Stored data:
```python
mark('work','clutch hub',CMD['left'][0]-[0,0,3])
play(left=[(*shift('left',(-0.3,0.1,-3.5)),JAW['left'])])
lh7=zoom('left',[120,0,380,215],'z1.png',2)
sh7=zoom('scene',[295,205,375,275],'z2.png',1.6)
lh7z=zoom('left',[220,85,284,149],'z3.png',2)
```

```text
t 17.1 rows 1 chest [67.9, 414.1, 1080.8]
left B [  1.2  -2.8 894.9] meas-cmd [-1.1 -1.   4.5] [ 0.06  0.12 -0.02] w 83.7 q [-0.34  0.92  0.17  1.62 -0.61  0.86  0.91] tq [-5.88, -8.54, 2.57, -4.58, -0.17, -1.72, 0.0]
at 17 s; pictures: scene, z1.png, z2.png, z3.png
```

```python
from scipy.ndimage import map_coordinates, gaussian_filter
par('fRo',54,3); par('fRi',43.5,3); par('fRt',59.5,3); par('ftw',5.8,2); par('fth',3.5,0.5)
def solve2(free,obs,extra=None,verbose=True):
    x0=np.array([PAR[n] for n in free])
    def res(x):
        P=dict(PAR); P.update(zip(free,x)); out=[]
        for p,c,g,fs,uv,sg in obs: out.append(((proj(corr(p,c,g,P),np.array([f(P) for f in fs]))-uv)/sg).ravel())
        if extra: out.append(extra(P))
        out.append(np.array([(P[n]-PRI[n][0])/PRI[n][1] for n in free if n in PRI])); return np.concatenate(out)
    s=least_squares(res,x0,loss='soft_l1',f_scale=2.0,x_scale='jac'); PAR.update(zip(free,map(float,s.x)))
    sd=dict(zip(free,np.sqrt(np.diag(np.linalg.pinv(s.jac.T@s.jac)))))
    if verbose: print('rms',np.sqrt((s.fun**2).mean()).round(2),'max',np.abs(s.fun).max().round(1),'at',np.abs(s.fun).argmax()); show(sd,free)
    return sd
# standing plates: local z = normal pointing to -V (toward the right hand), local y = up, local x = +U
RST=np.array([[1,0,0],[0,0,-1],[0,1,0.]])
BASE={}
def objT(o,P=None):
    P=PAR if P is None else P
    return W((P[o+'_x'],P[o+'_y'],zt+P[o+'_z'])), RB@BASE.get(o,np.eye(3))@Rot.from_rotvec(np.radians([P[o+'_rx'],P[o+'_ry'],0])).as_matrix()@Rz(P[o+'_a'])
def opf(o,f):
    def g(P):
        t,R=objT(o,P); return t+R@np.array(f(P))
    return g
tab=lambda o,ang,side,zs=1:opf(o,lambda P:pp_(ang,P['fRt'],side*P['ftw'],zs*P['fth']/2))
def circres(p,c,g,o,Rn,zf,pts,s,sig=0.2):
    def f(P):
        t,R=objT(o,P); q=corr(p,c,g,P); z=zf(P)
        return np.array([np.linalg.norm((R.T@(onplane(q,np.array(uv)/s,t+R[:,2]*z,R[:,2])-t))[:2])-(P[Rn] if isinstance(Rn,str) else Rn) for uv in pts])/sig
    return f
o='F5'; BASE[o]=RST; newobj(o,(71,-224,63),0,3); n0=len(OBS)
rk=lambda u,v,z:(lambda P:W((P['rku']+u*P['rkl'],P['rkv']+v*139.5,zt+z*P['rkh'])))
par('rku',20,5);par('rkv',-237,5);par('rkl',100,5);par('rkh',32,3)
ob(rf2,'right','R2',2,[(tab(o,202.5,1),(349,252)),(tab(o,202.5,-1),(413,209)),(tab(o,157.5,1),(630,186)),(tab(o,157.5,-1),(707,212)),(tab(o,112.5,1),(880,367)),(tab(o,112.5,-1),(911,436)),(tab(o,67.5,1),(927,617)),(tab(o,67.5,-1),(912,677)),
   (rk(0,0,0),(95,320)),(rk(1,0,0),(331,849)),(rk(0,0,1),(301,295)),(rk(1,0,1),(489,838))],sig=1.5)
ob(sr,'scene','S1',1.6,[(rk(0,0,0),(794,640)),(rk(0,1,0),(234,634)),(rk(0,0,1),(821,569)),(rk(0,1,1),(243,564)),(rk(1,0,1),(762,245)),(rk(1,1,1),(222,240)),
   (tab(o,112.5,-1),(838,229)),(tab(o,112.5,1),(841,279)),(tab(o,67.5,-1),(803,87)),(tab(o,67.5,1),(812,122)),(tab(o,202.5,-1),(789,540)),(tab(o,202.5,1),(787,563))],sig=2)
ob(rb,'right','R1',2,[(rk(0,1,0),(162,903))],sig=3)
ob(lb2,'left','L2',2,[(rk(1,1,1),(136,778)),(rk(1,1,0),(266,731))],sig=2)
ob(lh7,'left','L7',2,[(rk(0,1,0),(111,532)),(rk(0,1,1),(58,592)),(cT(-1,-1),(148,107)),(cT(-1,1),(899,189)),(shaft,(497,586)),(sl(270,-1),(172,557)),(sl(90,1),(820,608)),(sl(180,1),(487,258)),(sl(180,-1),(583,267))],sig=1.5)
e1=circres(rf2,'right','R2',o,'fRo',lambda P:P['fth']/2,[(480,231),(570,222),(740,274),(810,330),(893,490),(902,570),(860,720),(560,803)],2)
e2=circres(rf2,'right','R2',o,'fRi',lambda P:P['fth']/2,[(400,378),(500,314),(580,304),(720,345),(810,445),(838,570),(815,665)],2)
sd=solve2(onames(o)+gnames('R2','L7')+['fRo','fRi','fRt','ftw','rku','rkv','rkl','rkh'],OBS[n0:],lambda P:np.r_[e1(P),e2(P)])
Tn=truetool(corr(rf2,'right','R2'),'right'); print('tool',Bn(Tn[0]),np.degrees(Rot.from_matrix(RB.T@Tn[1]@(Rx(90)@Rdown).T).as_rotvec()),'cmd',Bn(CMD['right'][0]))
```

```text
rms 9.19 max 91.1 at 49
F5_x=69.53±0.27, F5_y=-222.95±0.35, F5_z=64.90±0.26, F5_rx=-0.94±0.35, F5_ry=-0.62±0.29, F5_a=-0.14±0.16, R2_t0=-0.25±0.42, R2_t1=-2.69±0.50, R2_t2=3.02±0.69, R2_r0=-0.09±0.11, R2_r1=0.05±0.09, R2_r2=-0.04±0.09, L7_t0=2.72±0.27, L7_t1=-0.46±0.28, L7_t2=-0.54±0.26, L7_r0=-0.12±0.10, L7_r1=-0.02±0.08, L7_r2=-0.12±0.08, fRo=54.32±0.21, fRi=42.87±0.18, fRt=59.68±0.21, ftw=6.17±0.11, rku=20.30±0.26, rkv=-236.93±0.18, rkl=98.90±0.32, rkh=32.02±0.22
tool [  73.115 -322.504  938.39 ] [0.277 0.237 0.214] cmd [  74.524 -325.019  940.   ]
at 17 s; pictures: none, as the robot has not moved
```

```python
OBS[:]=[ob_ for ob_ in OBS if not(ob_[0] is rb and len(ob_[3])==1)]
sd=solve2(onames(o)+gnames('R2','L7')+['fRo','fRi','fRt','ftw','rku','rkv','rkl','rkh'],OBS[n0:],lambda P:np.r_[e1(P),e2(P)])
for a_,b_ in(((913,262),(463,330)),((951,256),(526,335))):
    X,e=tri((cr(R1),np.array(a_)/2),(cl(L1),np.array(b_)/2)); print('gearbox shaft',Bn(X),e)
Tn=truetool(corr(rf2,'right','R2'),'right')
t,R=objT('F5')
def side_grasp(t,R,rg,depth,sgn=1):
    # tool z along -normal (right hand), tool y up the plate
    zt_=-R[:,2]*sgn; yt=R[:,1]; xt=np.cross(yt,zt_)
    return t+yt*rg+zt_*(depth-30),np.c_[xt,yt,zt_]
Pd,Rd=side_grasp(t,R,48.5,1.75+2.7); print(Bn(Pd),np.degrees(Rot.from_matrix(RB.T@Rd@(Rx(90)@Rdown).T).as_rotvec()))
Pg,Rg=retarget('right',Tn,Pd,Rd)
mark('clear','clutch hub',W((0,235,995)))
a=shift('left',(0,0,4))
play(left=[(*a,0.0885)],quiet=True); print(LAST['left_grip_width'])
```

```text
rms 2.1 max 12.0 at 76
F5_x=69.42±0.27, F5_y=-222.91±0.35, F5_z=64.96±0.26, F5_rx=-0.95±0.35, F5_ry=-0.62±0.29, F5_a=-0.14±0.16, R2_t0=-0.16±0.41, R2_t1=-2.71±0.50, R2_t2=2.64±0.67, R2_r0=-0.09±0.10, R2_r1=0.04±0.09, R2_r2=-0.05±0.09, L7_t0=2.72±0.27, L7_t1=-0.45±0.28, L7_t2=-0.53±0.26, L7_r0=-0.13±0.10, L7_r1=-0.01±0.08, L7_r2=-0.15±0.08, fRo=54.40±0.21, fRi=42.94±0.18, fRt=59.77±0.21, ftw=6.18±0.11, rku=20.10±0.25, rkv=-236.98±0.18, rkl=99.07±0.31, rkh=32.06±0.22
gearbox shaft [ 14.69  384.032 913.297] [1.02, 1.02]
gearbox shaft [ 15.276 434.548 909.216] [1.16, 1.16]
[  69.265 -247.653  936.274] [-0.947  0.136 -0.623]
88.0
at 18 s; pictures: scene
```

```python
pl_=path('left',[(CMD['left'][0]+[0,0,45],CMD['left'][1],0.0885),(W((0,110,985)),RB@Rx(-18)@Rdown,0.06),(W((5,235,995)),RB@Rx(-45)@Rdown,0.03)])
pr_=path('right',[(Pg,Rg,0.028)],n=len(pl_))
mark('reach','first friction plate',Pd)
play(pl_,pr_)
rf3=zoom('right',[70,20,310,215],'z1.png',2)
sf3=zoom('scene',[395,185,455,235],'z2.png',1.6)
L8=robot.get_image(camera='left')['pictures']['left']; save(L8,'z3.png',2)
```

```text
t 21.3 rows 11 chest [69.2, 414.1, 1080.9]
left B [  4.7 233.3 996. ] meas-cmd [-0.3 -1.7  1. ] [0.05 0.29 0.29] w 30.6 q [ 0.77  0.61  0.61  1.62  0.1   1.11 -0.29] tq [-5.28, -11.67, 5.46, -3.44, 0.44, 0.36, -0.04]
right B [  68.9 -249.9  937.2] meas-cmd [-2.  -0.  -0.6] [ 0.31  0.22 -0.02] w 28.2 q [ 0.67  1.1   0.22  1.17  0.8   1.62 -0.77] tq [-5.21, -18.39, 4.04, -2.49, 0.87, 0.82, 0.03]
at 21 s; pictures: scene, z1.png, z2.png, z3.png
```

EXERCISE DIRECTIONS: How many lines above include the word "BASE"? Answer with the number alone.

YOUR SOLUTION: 3